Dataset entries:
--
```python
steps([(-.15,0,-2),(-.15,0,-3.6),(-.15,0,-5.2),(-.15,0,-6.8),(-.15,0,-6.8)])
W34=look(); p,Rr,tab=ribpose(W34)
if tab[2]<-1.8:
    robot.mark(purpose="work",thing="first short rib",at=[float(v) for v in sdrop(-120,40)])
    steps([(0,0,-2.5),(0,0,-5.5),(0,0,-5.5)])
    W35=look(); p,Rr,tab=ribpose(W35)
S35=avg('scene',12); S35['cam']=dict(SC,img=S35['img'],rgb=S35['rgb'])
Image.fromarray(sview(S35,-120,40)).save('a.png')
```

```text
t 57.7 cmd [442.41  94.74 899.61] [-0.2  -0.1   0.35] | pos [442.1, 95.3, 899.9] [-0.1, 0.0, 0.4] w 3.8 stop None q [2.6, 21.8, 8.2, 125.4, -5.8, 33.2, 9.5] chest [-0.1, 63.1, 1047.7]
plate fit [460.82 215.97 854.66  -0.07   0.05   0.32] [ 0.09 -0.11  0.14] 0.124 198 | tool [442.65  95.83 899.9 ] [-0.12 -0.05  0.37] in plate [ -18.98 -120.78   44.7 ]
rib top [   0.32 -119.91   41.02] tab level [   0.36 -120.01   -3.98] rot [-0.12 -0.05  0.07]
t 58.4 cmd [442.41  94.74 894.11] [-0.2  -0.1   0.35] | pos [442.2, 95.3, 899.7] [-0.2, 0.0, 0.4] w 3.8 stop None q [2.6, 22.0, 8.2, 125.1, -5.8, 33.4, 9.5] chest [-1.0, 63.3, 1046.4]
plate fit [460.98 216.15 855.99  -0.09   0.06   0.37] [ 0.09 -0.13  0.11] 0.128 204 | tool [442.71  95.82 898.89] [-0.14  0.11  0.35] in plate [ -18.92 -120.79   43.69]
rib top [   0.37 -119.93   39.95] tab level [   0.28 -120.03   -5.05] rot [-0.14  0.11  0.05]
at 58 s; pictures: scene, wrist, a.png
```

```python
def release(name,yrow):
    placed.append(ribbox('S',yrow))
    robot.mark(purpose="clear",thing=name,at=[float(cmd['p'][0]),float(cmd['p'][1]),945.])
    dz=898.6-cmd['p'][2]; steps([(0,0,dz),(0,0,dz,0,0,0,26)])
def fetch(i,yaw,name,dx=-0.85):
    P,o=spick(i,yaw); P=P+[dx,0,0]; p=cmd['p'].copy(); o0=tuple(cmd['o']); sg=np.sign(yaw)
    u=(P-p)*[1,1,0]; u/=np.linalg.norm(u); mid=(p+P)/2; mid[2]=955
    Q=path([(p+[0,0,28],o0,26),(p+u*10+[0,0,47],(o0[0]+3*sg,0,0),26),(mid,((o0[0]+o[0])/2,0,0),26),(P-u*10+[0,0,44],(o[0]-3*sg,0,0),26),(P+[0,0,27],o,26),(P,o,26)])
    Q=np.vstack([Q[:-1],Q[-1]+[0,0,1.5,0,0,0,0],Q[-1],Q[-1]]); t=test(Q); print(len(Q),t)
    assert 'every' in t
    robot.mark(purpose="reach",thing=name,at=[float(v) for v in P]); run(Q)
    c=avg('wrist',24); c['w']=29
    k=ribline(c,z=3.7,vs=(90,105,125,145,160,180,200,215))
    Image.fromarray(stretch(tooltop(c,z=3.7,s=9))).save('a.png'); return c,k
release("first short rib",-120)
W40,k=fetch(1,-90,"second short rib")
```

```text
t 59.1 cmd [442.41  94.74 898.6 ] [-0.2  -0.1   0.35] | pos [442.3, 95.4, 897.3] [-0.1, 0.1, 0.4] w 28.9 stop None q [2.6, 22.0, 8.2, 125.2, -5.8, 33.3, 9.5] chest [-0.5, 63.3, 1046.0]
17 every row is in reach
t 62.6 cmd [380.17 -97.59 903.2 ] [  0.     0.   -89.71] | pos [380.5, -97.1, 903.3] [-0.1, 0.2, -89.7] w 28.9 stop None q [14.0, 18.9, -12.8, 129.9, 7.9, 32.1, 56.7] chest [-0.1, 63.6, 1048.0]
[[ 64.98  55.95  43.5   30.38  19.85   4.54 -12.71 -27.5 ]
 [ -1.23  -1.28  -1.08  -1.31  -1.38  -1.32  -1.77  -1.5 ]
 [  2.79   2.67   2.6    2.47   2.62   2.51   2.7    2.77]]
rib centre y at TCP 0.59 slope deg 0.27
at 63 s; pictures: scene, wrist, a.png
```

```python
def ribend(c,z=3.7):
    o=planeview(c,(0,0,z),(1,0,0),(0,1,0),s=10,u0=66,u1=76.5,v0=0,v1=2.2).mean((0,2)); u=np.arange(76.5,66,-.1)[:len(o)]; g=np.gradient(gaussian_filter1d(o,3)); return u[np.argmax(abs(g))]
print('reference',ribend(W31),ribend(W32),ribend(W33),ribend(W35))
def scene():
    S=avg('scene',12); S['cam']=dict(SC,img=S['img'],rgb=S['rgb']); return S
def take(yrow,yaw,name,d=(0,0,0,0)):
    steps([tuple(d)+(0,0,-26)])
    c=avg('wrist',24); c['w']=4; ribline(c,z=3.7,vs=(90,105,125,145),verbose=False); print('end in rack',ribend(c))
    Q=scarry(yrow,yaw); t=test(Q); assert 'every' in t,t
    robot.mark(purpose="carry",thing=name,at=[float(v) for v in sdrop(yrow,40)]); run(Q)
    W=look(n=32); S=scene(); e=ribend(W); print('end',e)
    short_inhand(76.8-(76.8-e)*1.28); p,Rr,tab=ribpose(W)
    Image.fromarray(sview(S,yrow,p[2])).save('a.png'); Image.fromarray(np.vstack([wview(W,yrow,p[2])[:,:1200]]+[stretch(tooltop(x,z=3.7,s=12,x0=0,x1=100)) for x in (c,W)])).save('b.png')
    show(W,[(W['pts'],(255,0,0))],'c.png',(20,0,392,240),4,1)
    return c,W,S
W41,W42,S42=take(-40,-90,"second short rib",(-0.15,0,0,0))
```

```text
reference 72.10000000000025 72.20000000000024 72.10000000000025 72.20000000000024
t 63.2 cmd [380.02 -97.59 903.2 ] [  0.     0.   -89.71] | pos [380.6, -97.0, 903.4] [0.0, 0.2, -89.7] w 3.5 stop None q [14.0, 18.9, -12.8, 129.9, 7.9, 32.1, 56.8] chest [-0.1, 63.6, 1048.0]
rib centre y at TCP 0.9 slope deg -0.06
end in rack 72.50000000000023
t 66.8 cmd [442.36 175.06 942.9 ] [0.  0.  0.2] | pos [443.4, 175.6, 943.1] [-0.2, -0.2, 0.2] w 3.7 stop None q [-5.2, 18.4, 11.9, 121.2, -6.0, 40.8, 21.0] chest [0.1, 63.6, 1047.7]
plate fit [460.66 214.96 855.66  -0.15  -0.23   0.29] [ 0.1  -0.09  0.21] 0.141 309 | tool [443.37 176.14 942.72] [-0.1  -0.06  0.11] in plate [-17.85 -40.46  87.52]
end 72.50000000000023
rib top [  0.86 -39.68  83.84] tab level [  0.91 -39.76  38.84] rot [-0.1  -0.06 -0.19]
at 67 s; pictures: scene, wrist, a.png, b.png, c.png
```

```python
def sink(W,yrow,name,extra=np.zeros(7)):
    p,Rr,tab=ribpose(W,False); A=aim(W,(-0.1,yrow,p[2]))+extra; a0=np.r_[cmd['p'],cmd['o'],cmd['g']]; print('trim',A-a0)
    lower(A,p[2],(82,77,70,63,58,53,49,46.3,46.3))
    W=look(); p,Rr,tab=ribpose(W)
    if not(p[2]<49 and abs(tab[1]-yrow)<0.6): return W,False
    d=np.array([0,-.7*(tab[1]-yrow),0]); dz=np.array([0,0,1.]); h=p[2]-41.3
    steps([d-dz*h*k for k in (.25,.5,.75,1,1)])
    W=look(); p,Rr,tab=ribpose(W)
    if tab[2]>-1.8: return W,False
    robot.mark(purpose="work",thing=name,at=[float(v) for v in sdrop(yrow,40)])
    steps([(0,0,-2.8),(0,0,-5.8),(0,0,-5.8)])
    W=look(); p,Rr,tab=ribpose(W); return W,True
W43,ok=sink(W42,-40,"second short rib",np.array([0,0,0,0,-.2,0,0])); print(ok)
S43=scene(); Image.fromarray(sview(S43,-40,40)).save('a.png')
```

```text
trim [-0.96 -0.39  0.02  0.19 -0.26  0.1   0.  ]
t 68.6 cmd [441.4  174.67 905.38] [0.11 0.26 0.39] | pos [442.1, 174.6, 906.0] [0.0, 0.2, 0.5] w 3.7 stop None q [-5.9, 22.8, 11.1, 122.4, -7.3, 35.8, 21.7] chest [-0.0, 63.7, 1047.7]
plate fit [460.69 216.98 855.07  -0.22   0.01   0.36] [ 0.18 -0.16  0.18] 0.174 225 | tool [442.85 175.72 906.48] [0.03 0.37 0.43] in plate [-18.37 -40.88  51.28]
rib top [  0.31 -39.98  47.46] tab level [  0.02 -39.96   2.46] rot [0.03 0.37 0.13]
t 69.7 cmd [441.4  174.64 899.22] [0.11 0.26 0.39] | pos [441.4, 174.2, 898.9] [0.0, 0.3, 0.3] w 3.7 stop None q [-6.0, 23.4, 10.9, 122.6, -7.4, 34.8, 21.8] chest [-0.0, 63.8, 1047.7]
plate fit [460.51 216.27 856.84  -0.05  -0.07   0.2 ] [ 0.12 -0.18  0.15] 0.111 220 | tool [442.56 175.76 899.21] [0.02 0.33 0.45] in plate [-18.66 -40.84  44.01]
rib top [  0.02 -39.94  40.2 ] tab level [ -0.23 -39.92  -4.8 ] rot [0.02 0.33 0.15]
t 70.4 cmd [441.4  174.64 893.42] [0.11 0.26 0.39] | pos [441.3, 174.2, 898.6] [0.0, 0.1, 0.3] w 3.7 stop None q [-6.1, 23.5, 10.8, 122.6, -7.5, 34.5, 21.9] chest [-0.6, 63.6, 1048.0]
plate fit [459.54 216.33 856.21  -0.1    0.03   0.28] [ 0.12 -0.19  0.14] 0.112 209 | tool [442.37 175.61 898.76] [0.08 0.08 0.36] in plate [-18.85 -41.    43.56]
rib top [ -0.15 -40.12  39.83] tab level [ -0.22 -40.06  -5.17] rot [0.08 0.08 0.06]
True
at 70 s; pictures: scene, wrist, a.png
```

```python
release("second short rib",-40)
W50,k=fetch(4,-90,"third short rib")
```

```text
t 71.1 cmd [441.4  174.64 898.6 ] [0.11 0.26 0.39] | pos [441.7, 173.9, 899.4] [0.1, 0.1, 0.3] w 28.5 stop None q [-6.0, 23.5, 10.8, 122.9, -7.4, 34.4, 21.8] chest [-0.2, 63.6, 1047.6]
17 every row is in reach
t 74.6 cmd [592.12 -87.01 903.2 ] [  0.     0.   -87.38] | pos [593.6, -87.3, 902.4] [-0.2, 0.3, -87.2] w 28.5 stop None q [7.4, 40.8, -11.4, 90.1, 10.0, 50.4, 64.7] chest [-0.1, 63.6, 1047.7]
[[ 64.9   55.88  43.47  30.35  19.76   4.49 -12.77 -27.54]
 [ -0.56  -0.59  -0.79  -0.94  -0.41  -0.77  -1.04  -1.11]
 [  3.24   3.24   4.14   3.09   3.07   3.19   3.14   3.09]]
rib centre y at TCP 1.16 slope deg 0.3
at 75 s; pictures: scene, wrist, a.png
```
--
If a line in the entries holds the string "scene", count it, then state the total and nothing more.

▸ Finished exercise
10